If your Instagram Reels feed has drifted into content you don’t enjoy, you can usually fix it with a combination of a “reset” action and a short period of intentional retraining. Instagram recommendations are heavily shaped by what you watch, rewatch, like, comment on, share, and even linger on—so the goal is to remove bad signals and replace them with good ones.

Before you reset: understand what you’re changing

Reels recommendations are driven by signals such as:

  • Watch time and replays (the strongest signals for Reels)
  • Engagement (likes, comments, shares, saves)
  • Follows and profile taps (who you decide to stick with)
  • “Not interested” feedback and hidden content
  • Muted words/topics and blocked accounts (hard negative signals)

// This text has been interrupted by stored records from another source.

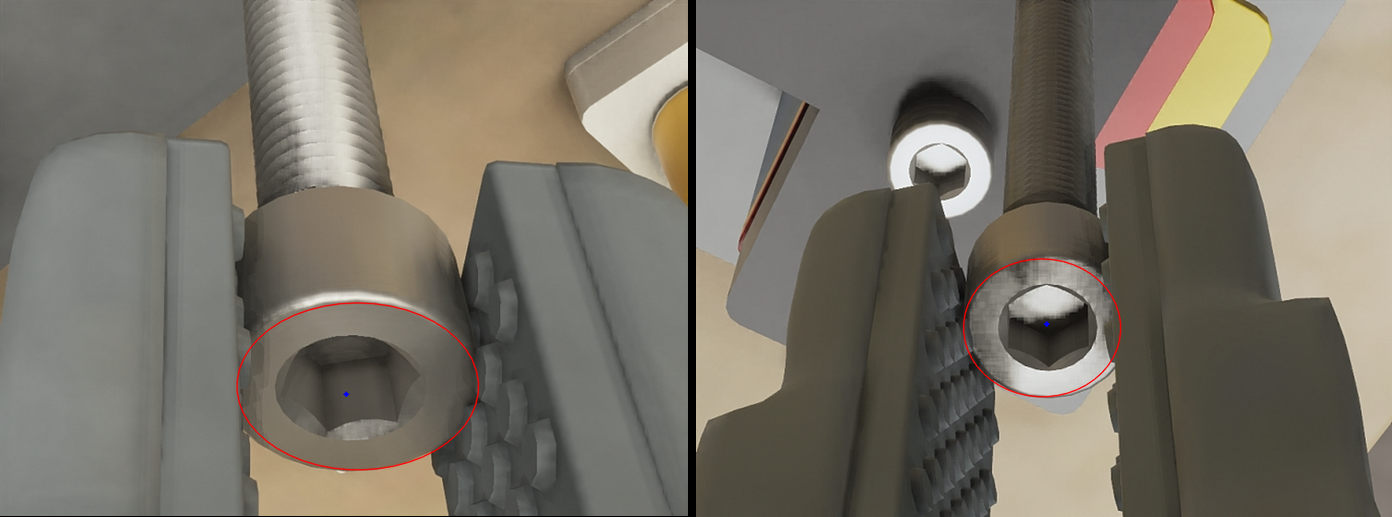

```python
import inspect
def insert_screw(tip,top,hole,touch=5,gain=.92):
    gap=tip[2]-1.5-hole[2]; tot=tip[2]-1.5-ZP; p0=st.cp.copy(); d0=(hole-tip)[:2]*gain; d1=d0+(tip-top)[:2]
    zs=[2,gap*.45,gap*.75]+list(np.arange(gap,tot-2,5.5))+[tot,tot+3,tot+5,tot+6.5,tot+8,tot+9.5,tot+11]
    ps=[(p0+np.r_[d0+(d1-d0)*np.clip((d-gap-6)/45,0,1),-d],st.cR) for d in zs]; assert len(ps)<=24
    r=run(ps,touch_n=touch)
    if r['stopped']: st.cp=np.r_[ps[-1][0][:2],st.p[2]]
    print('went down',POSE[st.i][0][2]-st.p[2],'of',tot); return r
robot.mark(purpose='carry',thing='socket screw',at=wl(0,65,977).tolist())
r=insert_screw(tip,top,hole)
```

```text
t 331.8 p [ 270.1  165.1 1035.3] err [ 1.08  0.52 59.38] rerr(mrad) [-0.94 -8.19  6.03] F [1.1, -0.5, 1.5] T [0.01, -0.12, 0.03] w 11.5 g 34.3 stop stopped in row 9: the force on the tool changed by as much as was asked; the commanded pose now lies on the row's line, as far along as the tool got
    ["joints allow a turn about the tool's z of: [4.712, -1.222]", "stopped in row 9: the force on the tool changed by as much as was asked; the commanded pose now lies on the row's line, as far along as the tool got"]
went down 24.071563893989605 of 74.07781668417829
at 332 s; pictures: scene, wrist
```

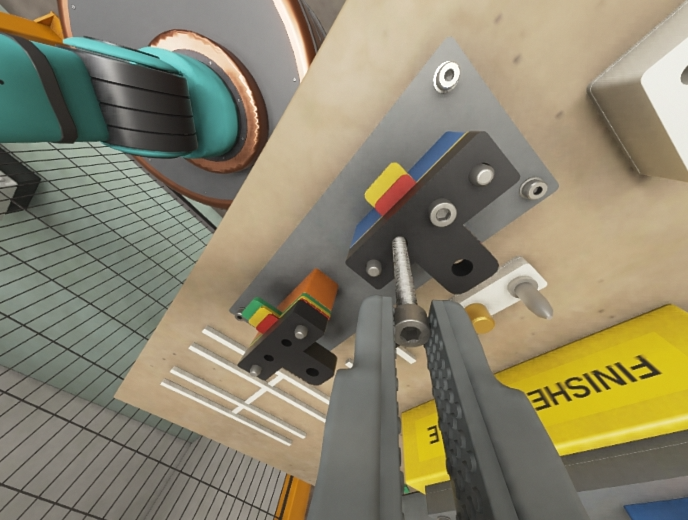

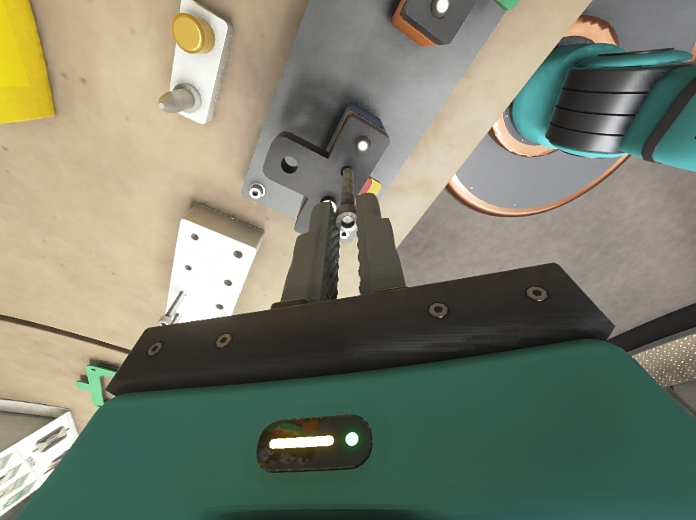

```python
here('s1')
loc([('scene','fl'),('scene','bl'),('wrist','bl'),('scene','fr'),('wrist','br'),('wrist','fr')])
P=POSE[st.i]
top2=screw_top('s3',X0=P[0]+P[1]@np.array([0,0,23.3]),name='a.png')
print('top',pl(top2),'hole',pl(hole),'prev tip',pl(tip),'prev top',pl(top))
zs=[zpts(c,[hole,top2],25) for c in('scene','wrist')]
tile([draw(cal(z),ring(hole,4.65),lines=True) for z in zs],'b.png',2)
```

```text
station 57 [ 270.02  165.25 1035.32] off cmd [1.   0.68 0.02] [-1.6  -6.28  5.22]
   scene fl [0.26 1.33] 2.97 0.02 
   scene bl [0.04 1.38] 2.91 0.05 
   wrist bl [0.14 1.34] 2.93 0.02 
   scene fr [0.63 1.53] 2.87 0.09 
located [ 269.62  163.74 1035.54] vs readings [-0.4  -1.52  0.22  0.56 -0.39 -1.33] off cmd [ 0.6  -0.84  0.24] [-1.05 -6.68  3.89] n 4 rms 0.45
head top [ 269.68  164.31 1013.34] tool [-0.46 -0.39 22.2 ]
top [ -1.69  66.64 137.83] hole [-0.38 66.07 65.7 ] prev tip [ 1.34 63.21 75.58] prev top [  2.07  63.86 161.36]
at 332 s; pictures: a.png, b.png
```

A true “reset” won’t erase everything forever, but it can significantly reduce the influence of past interactions and give you a cleaner starting point.

Step-by-step: reset your Reels recommendations

  1. Open Instagram and go to your profile.

    Tap your profile icon, then open the menu (the three lines in the top corner).

  2. Navigate to the recommendation controls.

    Look for settings related to Content preferences, Suggested content, or Recommendations. Instagram periodically renames menus, but the reset option is usually located in this area.

  3. Choose the option to reset suggested content / recommendations.

    Confirm the reset when prompted. This is the closest thing to “starting over” for discovery surfaces like Reels and Explore.

  4. Close and reopen Instagram.

    This helps ensure the new preference state is applied across Reels.

Immediately after resetting: clean up your strongest negative signals

Resetting helps, but a few quick actions can dramatically speed up improvement:

  • Unfollow accounts that consistently post content you don’t want influencing your feed.
  • Mute accounts you want to keep following (friends/family) but don’t want affecting Reels recommendations as much.
  • Use “Not interested” on irrelevant Reels. Do this repeatedly for 2–3 days to correct direction quickly.
  • Block or restrict accounts that repeatedly show spammy or upsetting content.

Retrain your Reels algorithm in 10 minutes (fast method)

After a reset, Instagram needs new signals. Spend 10 minutes sending clear “good” signals:

  1. Search for 3–5 topics you actually like (e.g., cooking, running, photography, language learning).
  2. Watch multiple Reels fully from creators in those topics—avoid skipping quickly.
  3. Like and save the best ones (saves are a strong positive signal).
  4. Follow 5–10 creators whose content matches what you want more of.
  5. Share one Reel to a friend or to your story if you genuinely would recommend it.

Important: for the next day or two, try not to hate-watch or linger on content you dislike. Even watching “ironically” can teach the system to show you more of it.

Ongoing habits that keep your feed healthy

  • Be decisive: skip unwanted content quickly; don’t linger.
  • Use negative feedback consistently: “Not interested” works best when you use it repeatedly for the same type of content.
  • Curate your follows: your following list quietly shapes what Reels thinks you like.
  • Refresh your interests monthly: spend a few minutes engaging with new topics you want to see more often.

Troubleshooting

  • My feed changed but then reverted. You may still be sending mixed signals (rewatches, long watch time, or frequent comments on unwanted topics). Tighten your “skip fast” habit for 48 hours.
  • I keep seeing one specific theme. Use “Not interested” on multiple examples of that theme, unfollow similar accounts, and avoid searching for related keywords.
  • I want less sensitive content. Check Instagram’s content controls (often labeled “Sensitive content” or similar) and set it to a more restrictive level if available.

With a reset plus a short retraining period, most users see noticeable improvement within a day—and a much more stable feed within about a week of consistent signals.